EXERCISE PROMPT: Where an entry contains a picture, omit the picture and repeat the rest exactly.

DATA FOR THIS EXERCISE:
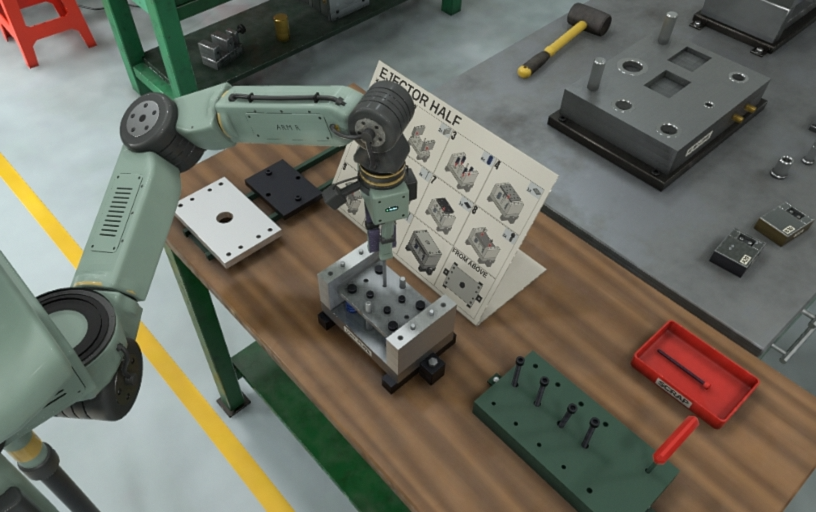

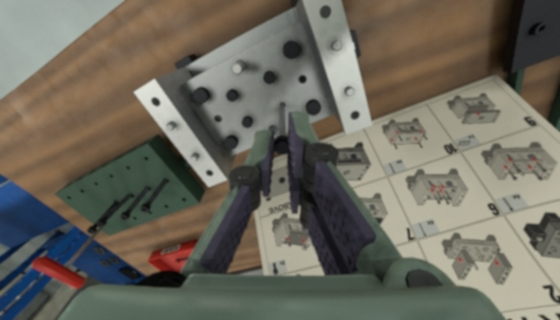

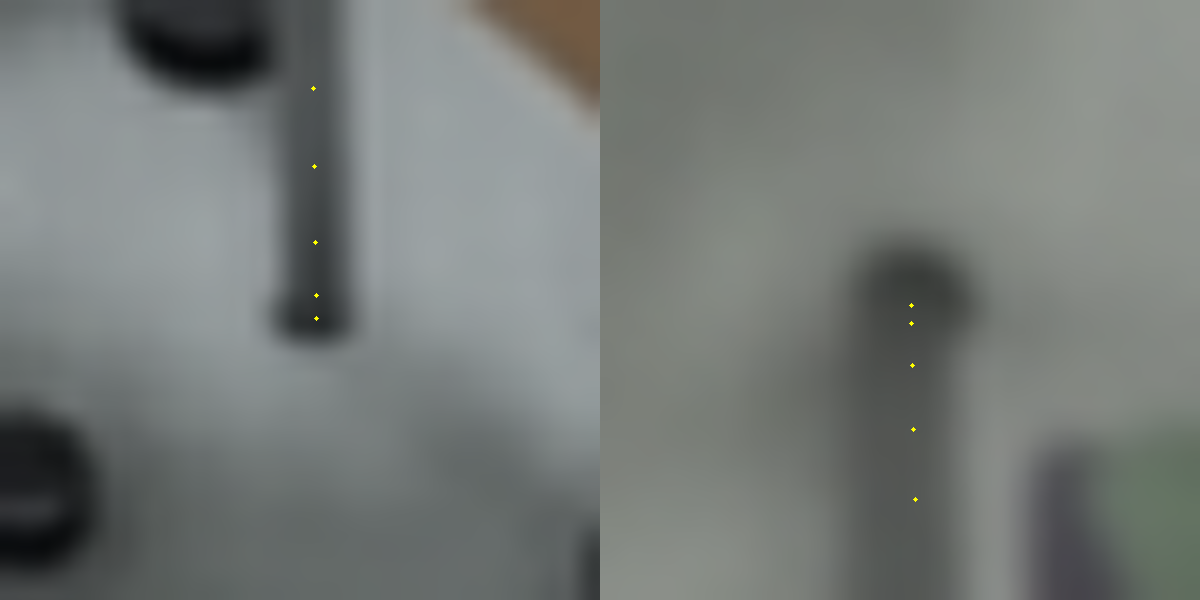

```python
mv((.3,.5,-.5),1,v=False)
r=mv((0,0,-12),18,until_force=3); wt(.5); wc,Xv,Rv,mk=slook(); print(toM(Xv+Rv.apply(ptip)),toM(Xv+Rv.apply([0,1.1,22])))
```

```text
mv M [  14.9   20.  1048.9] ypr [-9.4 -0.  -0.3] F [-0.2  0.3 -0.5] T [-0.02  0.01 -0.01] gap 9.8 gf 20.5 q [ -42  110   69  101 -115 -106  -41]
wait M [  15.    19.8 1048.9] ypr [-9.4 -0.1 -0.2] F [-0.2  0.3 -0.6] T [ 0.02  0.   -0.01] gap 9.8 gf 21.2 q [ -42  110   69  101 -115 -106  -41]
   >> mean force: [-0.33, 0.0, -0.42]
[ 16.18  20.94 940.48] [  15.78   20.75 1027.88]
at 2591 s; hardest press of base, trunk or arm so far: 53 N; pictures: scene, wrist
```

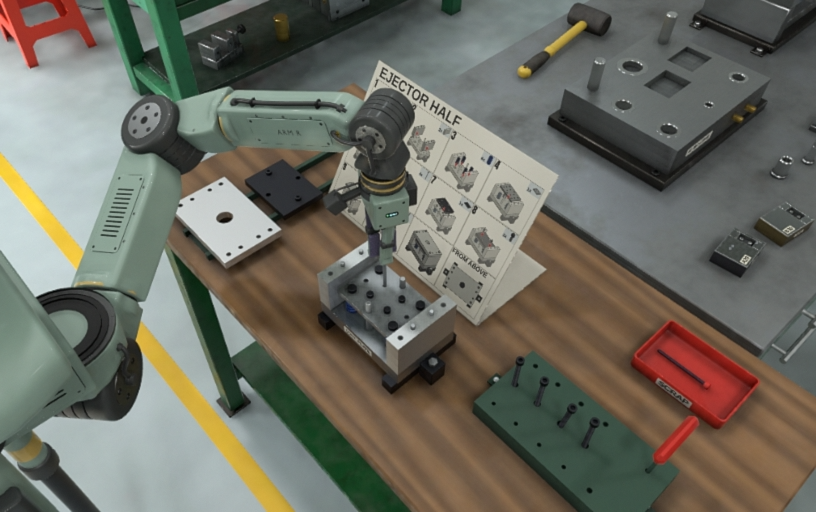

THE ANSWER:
```python
mv((.3,.5,-.5),1,v=False)
r=mv((0,0,-12),18,until_force=3); wt(.5); wc,Xv,Rv,mk=slook(); print(toM(Xv+Rv.apply(ptip)),toM(Xv+Rv.apply([0,1.1,22])))
```

```text
mv M [  14.9   20.  1048.9] ypr [-9.4 -0.  -0.3] F [-0.2  0.3 -0.5] T [-0.02  0.01 -0.01] gap 9.8 gf 20.5 q [ -42  110   69  101 -115 -106  -41]
wait M [  15.    19.8 1048.9] ypr [-9.4 -0.1 -0.2] F [-0.2  0.3 -0.6] T [ 0.02  0.   -0.01] gap 9.8 gf 21.2 q [ -42  110   69  101 -115 -106  -41]
   >> mean force: [-0.33, 0.0, -0.42]
[ 16.18  20.94 940.48] [  15.78   20.75 1027.88]
at 2591 s; hardest press of base, trunk or arm so far: 53 N; pictures: scene, wrist
```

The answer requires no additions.